В Прадо, на следующий год, мы разошлись по залам в разные стороны. Когда я увидел его при выходе в саду, рядом был мужчина, его словил какой-то педофил. Я пошел на мужчину, сделав большие глаза и рыча, как волк, мужчина удрал, Венсан спросил, что на меня нашло.

Я вернул наркотик другу, который мне его раздобыл.

Слишком жестокий договор: для нашего свидания нужно, чтобы у него все было плохо и у меня все хорошо.

Венсан не пришел; дело не только в том, что мне недостает его плоти, это еще и крушение надежд: мечта о путешествии не сбылась, внезапно скрылась главная перспектива. Этим утром я будто бы потерпел аварию.

Иметь с собой наркотики, когда я провожу вечер с Венсаном, даже если я ими не пользуюсь, означает запастись средством, дабы идти до конца в желании захватить его тело.

У меня болела голова, я попросил его помассировать мне шею. Его сухие, шероховатые, потрескавшиеся из-за лечения микоза ладони легко прошлись по моим плечам, мое сердце ощутило их нежность, словно они были покрыты шелком.

Он сказал мне, что фантазирует о том, как женщина засовывает в вагину какой-нибудь овощ, и сразу спросил: «А какая фантазия у тебя?». У меня не получилось об этом сказать.

Последние двa-три дня я думаю о другой книге (всегда радостно предвидеть новую книгу), хотя и говорю себе, что больше не смогу что-либо написать: поддельный дневник путешествий или поддельный роман, кругосветное путешествие в доме на колесах с Венсаном, с огнестрельным оружием, и, может быть, Венсан превратится в этом повествовании в женщину, которую зовут Джейн? Как Джейн Мейнсфилд.

Мне кажется, в последний раз он сказал мне: «Никогда я не смогу причинить тебе боль».

В то время у меня было мало денег, но всегда был флакон дорогих духов. Прежде чем уйти, он приказывал мне надушить его тело, вылив из флакона все до последней капли.

Каждый день благословляю его за то, что он не пришел.

Все ко мне очень внимательны, они восхитительны, но я не совсем здесь, я с тем, кого тут нет, я отсутствую, чтобы отыскать отсутствующего. Если бы он был тут, вероятно, я был бы нигде.

Он по-прежнему запрещает мне прикасаться к его заднице, говорит, что она предназначается для какашек.

Подозреваю, что он сознательно испортил конец нашего последнего вечера, потому что уже тогда решил не приходить ко мне, он, наверное, вычислил, что моя злоба ослабит тоску. Он больше не придет, но догадливо дарит мне любовную силу мельчайшей надежды.
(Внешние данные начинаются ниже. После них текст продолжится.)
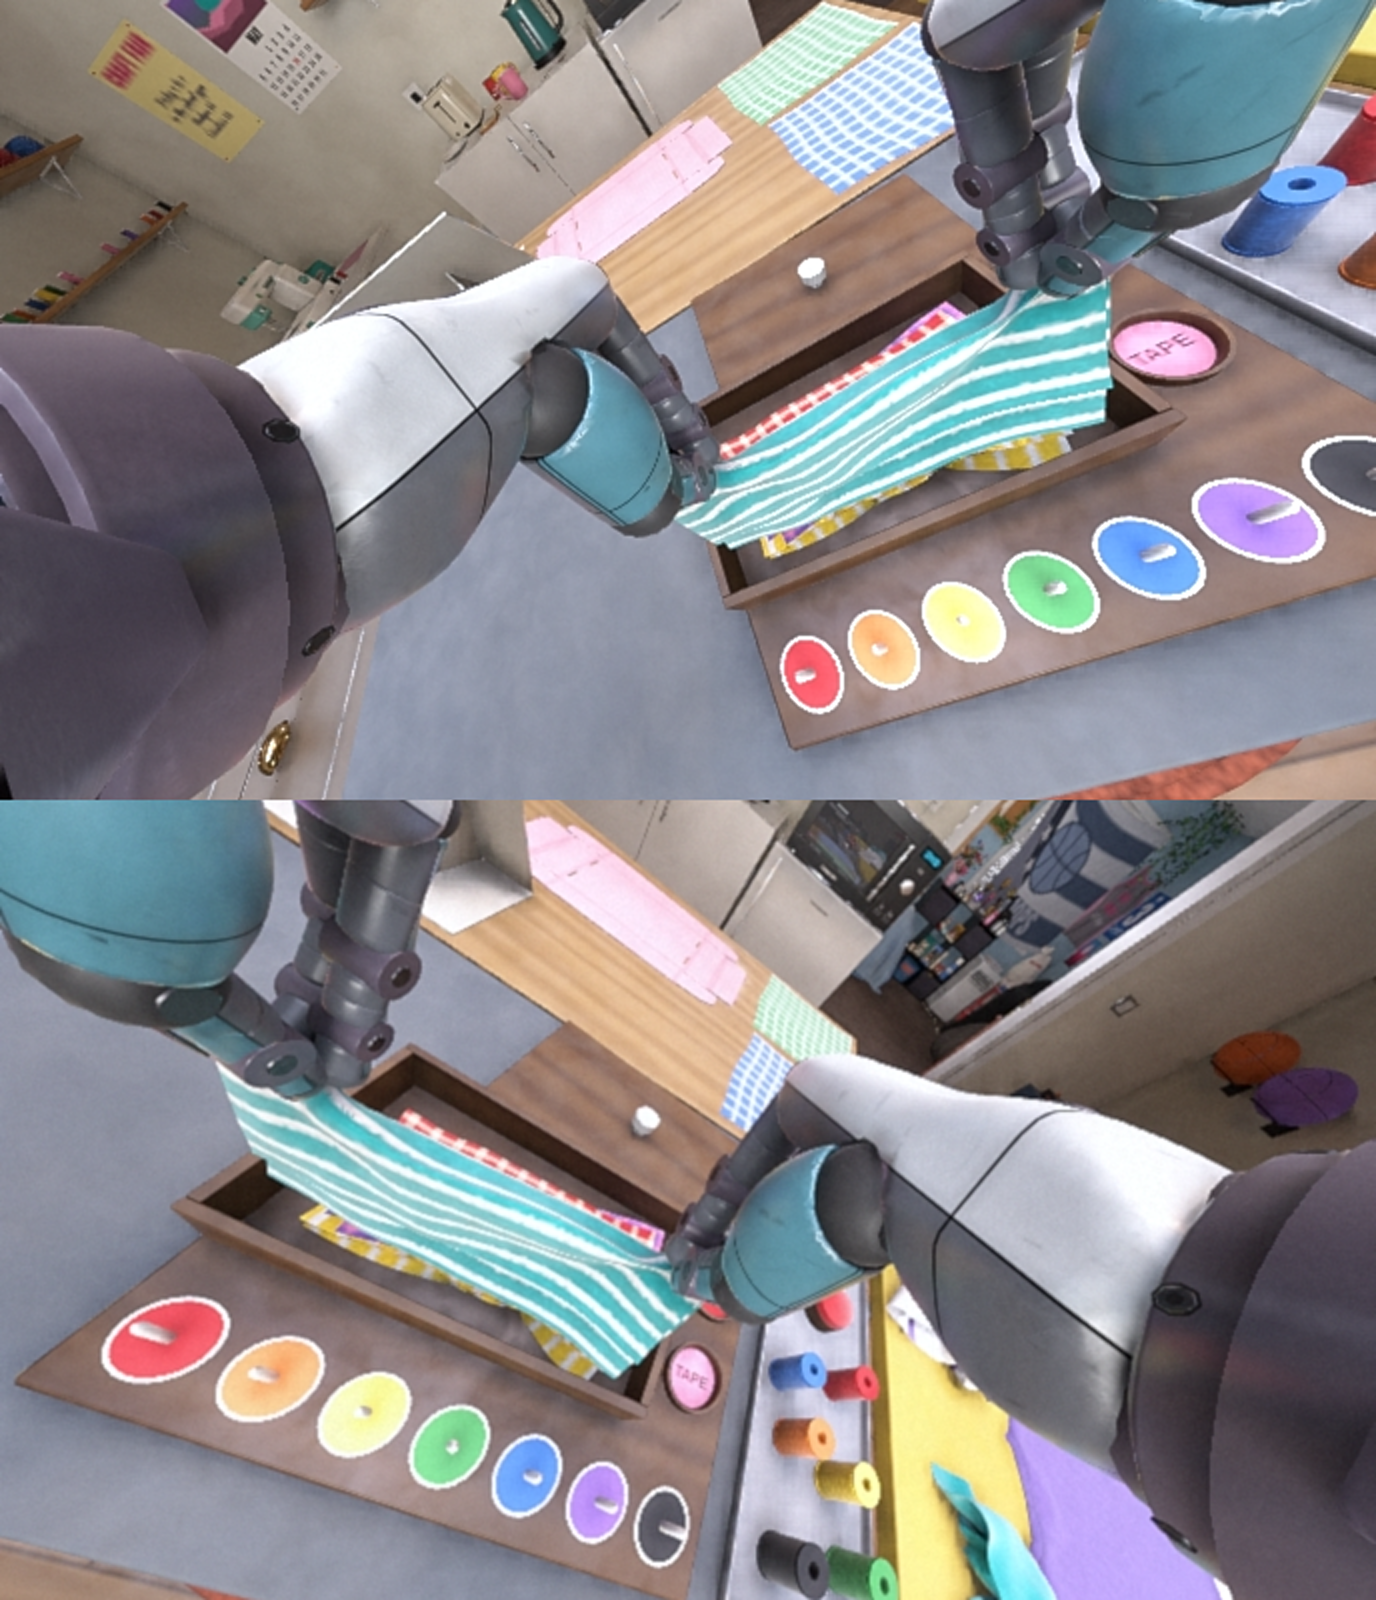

Ночью я не отрывался от него и в какой-то момент прошептал: «Тебе бы понравилось, если бы я полизал твои яйца?», он ответил: «Мне все нравится», он уже спал.

Я слушаю диск, который он мне подарил (регги). Мне не нравится. Это хороший урок.

Он говорит: «Когда ты у меня сосешь при свете, я вижу, что вот в этом месте у тебя на голове мало волос».

«Этим вечером, вернувшись домой, я перед зеркалом стянул с себя одежду, весь день я повсюду натыкался на свою рожу, теперь я вижу, что у меня хотя бы красивый торс, особенно мне нравятся вот эти мускулы на предплечьях, а тебе они тоже нравятся?».

Мы с Венсаном провели полночи, пытаясь устроиться поудобнее. Это напомнило мне о бессонных юношеских ночах, проведенных вдвоем, о самых первых ночах, когда чувственность истощала его, когда тщетные поиски удовольствия становились более волнующими, чем само долгожданное наслаждение, а тела начинали источать странный запах, уже превосходивший занятие любовью, эссенцию абсолюта.

Он строит дурацкие планы: экспортировать в Африку подводные велосипеды, чтобы осматривать дно, стать порно-актером или артистом-комиком, понастроить туристических бунгало на заброшенной платформе в Конго.

Пять дней и пять ночей с Венсаном в этом чужом городе, пять монотонных оргазмов: он отдается бездеятельно и покорно, я орошаю его ляжки. Я вновь ощутил дыхание любви, лишь когда распрощался с ним, сразу после того, как он исчез.

Вчера вечером, когда я был слегка пьян и смотрел на свою правую руку, лежащую на обеденной скатерти, освещенную рождественскими гирляндами, развешанными на олеандрах, мне показалось очевидным, что эта рука была создана только для того, чтобы ласкать Венсана; но утром подобное чувство показалось мне чрезмерным.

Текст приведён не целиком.